BT-20 cells and BT-20 cells transiently transfected with pcDNAErbB2 or pcDNA3.1 were harvested by scraping into RIPA lysis buffer. Cell lysates (30 μg protein/lane) were subjected to immunoblot analysis to determine the levels of EGFR, ErbB2, phospho-MAP kinase, and phospho-Raf-1. The subcellular distribution of Raf-1 was determined by immunoblot analysis of subcellular fractions isolated from BT-20 cells or transiently transfected BT-20 cells. Subcellular fractions containing 20 μg of protein were subjected to electrophoresis on 10% polyacrylamide gels containing SDS and electrophoretically transferred onto nitrocellulose membranes. The nitrocellulose membranes were blocked by incubation in 3% BSA in Tris-buffered saline containing 0.5% Tween-20 (TBST). The different membranes were then probed with polyclonal goat anti-ErbB2 (Santa Cruz Biotechnology, Santa Cruz, California), polyclonal goat anti-EGFR (Santa Cruz Biotechnology), monoclonal mouse anti-Raf-1 (Transduction Laboratories, Lexington, Kentucky), polyclonal rabbit anti-phospho-Tyr340/341Raf-1 (Biosource Inc., Montreal, Quebec), or polyclonal rabbit anti-phospho-p42/44 MAP kinase (New England Biolabs, Beverly, Massachusetts) in 0.5% BSA in TBST. The primary antibodies were detected by incubation in polyclonal goat anti-rabbit IgG coupled to HRP, polyclonal donkey anti-goat IgG coupled to HRP, or polyclonal goat anti-mouse IgG coupled to HRP (Santa Cruz Biotechnology). HRP was detected by chemiluminescence using the Supersignal reagent (Pierce Chemical, Rockford, Illinois) and detected with ECL X-Ray film (Amersham Pharmacia Biotech, Oakville, Ontario, Canada).

The nitrocellulose membranes were stripped by incubating in stripping buffer (1% SDS, 100 mm β-mercaptoethanol in TBS) for 30 minutes at room temperature and then washed in TBS at least six times. The nitrocellulose membrane was then used for reblotting with monoclonal mouse anti-Erk-1 (Transduction Laboratories), monoclonal mouse anti-actin (Santa Cruz Biotechnology), polyclonal goat anti-ErbB2, or polyclonal goat anti-EGFR.

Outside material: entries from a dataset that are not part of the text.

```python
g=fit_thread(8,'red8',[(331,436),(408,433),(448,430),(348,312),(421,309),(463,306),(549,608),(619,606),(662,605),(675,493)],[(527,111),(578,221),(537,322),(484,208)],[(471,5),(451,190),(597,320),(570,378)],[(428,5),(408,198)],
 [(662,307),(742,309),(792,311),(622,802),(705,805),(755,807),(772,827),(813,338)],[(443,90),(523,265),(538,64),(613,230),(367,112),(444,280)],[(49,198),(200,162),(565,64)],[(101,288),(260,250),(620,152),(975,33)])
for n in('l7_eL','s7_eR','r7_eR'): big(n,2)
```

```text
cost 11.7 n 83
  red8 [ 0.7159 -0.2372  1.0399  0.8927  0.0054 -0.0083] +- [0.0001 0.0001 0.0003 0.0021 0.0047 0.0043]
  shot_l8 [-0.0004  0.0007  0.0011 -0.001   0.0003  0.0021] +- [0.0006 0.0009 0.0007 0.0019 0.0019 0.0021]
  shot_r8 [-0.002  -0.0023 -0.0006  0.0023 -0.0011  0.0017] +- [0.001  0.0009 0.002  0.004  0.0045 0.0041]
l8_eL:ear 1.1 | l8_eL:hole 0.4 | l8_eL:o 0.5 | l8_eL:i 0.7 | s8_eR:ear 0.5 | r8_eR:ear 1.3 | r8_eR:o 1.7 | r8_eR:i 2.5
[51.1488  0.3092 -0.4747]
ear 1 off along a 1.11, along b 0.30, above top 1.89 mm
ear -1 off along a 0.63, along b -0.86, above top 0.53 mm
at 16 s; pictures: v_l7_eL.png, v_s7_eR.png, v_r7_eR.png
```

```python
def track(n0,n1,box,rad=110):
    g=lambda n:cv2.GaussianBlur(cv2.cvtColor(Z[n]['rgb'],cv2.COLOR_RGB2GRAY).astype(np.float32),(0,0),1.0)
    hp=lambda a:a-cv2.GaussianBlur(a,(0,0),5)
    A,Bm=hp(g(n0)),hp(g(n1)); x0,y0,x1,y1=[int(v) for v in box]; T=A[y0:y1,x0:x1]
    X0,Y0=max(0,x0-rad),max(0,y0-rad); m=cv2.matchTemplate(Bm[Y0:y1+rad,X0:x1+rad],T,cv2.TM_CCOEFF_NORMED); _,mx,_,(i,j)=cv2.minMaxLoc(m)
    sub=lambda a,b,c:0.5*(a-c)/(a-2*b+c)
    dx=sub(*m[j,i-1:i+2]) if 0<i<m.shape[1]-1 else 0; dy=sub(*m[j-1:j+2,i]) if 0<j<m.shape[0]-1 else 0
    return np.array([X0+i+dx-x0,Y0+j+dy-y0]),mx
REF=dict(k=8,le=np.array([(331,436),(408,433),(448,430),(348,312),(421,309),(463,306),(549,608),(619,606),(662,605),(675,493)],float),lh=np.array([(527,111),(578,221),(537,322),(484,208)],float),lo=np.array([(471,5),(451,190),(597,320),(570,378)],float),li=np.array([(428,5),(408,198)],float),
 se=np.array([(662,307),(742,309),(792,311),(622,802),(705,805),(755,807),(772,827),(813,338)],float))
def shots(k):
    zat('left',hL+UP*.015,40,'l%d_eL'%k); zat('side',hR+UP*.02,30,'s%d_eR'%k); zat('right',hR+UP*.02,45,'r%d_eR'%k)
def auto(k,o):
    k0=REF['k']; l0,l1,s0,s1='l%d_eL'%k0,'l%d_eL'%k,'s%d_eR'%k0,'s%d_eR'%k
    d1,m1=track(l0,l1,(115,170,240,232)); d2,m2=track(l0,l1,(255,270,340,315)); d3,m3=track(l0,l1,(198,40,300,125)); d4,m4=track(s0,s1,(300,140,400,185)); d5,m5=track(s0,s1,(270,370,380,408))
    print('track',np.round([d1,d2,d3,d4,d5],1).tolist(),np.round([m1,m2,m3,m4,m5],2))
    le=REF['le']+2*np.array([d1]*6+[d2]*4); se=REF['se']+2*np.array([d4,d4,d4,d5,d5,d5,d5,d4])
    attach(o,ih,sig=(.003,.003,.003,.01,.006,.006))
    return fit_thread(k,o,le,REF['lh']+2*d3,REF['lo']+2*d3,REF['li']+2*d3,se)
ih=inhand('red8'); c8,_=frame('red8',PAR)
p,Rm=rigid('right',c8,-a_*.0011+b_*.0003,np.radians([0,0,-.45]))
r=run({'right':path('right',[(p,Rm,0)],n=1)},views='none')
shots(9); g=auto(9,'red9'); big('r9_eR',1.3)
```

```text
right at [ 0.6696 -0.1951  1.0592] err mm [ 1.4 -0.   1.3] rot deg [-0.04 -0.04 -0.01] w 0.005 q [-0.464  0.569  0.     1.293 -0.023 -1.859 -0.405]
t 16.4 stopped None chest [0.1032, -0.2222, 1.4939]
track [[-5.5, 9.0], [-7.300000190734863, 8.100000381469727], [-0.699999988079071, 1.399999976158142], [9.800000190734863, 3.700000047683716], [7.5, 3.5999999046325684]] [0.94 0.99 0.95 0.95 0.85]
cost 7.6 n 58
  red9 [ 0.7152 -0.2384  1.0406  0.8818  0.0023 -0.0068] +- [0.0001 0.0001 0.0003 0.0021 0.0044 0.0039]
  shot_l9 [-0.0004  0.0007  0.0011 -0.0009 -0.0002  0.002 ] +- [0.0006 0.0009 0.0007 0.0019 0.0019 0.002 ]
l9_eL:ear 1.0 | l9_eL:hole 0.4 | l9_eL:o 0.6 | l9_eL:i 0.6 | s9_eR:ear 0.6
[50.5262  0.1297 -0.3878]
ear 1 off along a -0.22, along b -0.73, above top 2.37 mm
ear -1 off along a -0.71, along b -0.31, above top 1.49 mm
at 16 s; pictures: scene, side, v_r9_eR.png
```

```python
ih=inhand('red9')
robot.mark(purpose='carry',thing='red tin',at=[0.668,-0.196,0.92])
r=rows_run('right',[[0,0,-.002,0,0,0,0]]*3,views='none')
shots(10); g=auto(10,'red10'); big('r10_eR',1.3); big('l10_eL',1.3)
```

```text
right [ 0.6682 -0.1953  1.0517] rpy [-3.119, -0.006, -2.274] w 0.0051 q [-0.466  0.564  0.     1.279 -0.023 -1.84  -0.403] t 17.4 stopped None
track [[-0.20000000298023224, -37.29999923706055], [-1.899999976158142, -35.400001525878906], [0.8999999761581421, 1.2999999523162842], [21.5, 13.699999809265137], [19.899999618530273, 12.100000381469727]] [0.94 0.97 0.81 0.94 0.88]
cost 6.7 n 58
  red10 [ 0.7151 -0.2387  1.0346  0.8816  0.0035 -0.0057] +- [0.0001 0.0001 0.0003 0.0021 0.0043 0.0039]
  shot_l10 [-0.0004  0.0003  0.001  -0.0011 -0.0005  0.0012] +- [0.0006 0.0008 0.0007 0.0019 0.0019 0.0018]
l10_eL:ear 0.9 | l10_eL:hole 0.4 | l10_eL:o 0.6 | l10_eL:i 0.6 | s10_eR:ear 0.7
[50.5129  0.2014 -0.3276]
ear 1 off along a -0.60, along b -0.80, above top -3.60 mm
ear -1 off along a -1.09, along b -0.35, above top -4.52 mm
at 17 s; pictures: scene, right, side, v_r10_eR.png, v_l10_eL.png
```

Immunofluorescence Microscopy

Cells were grown on glass coverslips to subconfluence and serum-starved overnight. The cells were treated with EGF (100 ng/ml) for the indicated times, fixed by incubation in cold methanol for 5 minutes, and then washed with PBS. The cells were then permeabilized by incubation in 0.2% Triton X-100 in PBS for 10 minutes and blocked by incubation in 3% BSA in PBS for 30 minutes. The cells were incubated with polyclonal goat anti-EGFR antibody at room temperature for 1 hour. The coverslips were washed three times with PBS and then incubated with donkey anti-goat IgG conjugated with rhodamine. For detection of GFP-dependent fluorescence, the transiently transfected cells were fixed by incubation in cold methanol for 5 minutes and then washed with PBS. Samples were visualized under an oil immersion lens using a Zeiss Axiophot fluorescence microscope (Carl Zeiss, Gottinger, Germany) and digital images captured using Northern Eclipse computer software.